"Dearest, that I might forever give you all that you ever desired! All!" she cried out of the tenderest depth of a woman's heart,—the desire to give all, the best, to the man loved, the sacrificial triumph of woman, this offering of body and soul and life from the need to give, give, give!
"I have come for one thing," he said hoarsely; "for you!"
She drew herself back from his arms unconsciously and said:—
"You must understand…. Dearest, I love you as I never loved you before. Not even when you came to me and gave me life…. I long to give you all—for always. But, dearest, for us it—cannot be."
"I do not understand," Falkner protested. "You think I am not free,—but I have come to tell you—"
"No,—listen first! And you and I will be one in this as we always have been one since the beginning…. When we went away together those days, we climbed the heights—you gave me my soul—it was born in your arms. And I have lived since with that life. And it has grown, grown—I see so much farther now into the infinite that we reached out to then. And I see clearly what has been in the past—oh, so clearly!"

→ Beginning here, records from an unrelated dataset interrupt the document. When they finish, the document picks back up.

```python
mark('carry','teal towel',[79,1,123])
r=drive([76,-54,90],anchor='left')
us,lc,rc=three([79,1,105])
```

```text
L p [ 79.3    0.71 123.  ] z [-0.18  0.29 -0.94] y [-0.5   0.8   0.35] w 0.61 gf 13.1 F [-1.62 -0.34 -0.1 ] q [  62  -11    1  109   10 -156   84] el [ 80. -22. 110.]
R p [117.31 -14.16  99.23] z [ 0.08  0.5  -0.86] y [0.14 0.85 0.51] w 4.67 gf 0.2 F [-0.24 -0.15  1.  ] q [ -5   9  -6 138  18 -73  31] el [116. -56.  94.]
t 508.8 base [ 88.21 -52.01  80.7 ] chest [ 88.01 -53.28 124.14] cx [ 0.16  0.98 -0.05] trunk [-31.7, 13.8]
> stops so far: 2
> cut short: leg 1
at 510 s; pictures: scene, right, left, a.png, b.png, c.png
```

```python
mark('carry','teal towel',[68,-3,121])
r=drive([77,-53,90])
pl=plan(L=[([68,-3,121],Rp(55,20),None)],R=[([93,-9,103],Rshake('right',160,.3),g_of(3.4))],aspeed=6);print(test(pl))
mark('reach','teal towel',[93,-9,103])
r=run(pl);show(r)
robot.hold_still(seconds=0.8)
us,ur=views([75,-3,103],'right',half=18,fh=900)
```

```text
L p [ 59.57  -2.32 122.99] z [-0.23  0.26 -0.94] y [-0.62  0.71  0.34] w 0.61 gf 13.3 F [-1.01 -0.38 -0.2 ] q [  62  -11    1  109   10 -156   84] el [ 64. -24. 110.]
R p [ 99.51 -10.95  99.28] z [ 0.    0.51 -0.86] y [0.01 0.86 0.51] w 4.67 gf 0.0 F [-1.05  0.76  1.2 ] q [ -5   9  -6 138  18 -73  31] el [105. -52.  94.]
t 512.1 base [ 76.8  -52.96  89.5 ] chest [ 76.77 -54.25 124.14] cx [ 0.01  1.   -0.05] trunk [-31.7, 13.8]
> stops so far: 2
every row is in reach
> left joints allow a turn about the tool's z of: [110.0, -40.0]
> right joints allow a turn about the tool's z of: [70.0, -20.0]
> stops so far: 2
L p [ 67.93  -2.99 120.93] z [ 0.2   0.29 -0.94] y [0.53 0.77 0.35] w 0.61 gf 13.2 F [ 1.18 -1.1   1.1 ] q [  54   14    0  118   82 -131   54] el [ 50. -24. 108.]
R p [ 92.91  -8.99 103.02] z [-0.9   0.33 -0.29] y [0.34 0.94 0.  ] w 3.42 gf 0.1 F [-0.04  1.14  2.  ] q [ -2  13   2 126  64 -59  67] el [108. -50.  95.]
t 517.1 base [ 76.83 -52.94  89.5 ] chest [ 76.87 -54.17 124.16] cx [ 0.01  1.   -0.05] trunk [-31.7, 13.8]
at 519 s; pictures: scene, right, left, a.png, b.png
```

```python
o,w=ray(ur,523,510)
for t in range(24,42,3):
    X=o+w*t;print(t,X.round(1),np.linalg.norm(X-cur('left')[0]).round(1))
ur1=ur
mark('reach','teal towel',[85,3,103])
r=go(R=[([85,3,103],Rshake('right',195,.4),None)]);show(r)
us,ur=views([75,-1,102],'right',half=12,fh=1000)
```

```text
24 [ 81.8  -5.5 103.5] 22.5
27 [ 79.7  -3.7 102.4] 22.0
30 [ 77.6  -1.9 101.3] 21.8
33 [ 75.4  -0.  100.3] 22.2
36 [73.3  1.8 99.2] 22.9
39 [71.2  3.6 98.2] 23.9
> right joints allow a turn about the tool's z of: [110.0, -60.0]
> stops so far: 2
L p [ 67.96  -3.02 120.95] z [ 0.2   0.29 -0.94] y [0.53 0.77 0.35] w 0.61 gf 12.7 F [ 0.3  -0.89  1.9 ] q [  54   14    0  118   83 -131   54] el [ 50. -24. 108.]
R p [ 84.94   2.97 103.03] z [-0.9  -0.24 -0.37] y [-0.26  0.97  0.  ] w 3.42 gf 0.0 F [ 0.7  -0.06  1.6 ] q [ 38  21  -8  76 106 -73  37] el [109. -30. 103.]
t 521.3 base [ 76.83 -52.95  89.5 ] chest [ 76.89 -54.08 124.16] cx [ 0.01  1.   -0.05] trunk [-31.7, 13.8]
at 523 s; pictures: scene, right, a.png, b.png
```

"But why should that divide us now?"
"Listen! … Now it is different. He, my husband, would be between us always, as he was not then. I took what I needed then—took it fiercely. I never thought of him. But now I see how all along from the beginning I withdrew my hand from him. Perhaps that was the reason he went so desperately to pieces at the end. I could not have made him a strong man. But, dearest, he died utterly alone, disgraced in his own heart—alone! That is awful to think of!"
"It was his nature," Falkner protested sternly.
"It was his nature to be weak and small and petty…. But don't you see that I deserted him—I took back my hand! And now I should let you take back yours…. Yes,—I have changed, dearest. I have come to understand that the weak must be the burden of the strong—always!"